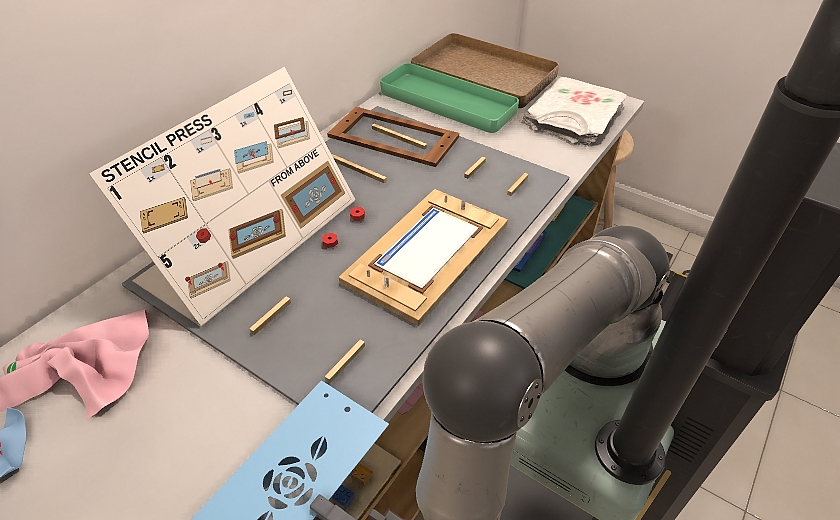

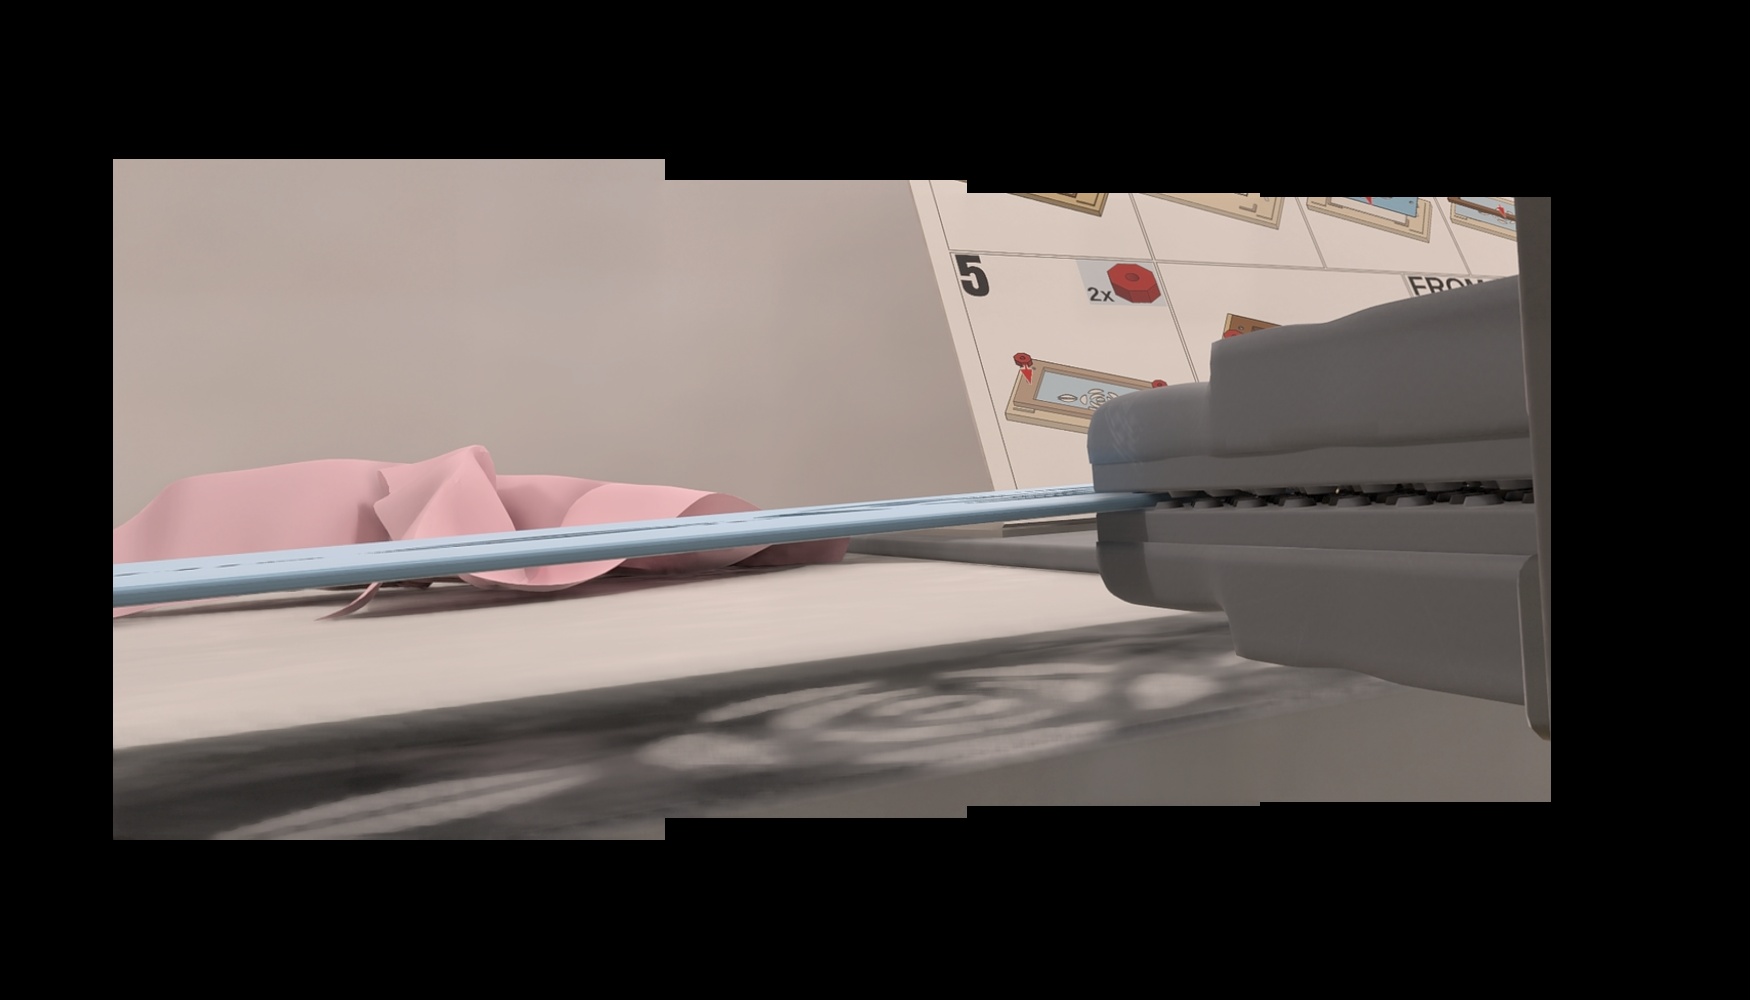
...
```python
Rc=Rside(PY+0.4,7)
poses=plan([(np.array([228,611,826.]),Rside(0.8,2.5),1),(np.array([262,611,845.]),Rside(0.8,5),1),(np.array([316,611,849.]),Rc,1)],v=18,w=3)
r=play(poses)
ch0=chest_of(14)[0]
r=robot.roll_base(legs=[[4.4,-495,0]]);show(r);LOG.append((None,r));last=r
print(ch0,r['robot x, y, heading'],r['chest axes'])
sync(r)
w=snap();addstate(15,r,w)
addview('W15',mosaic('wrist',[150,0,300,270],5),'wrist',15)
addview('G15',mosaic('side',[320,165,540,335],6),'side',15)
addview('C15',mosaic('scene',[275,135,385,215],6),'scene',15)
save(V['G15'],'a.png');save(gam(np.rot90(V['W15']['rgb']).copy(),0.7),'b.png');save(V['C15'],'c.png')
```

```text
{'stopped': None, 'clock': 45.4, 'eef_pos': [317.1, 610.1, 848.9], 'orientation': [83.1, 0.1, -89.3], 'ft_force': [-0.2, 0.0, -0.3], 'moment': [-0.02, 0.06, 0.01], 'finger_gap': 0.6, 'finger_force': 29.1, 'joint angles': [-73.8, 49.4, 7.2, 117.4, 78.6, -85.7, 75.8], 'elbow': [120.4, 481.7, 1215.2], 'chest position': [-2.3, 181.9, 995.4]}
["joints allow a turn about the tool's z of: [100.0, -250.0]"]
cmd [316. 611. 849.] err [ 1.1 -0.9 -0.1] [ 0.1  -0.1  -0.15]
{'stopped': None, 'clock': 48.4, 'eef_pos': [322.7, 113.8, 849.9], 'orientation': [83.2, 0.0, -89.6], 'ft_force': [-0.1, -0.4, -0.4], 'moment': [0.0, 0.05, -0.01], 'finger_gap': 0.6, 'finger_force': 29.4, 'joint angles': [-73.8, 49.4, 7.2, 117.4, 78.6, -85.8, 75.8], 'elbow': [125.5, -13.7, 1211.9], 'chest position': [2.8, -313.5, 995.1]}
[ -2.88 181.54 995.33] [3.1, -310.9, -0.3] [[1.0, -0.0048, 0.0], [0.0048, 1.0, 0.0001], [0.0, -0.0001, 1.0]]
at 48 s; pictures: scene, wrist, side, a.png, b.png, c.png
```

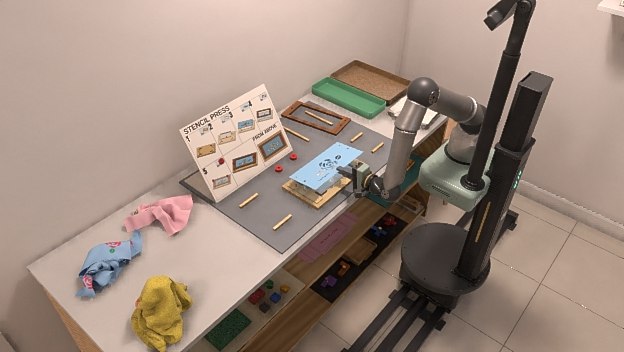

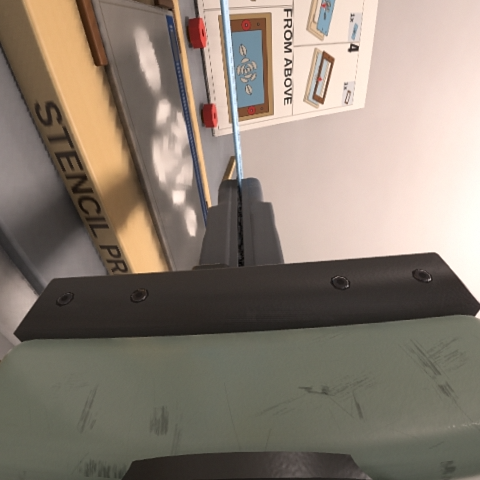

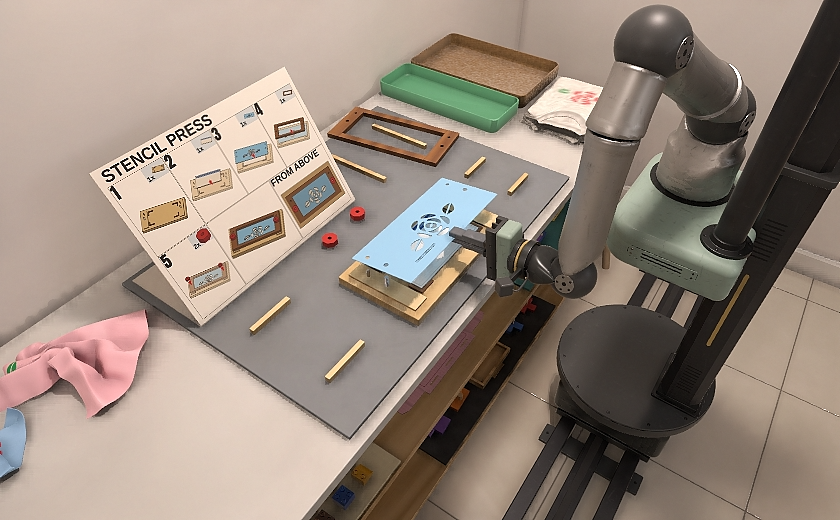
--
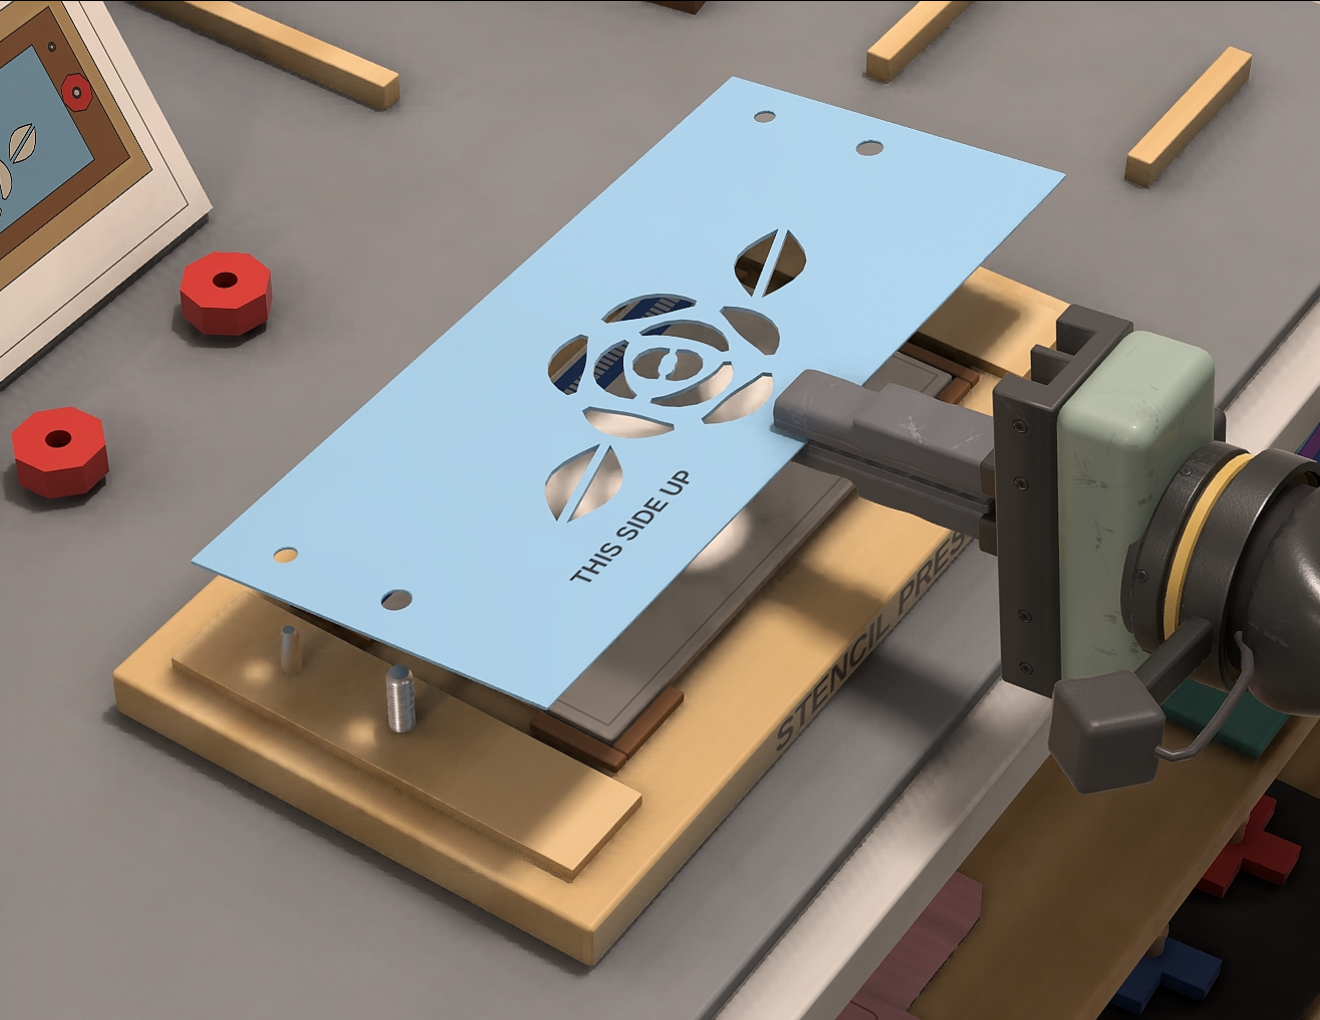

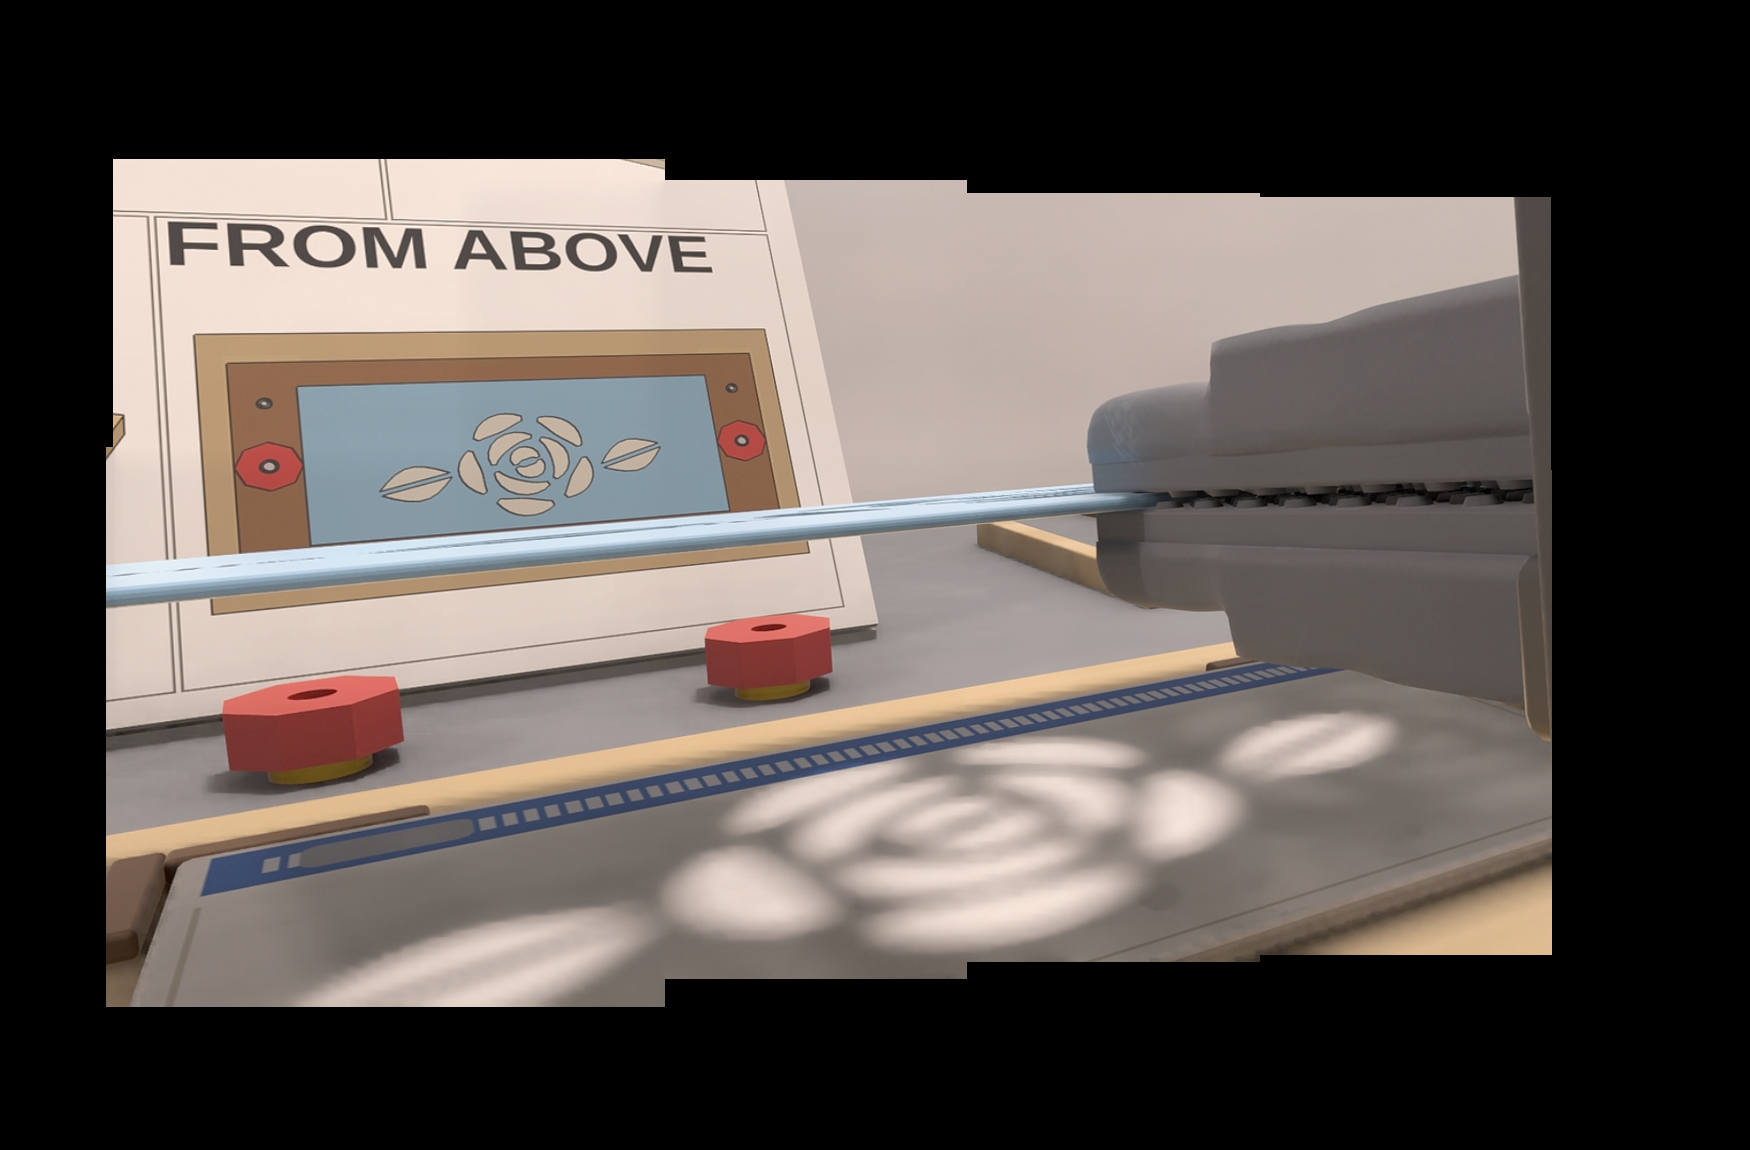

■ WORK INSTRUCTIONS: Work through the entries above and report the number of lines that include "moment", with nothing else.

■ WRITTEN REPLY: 2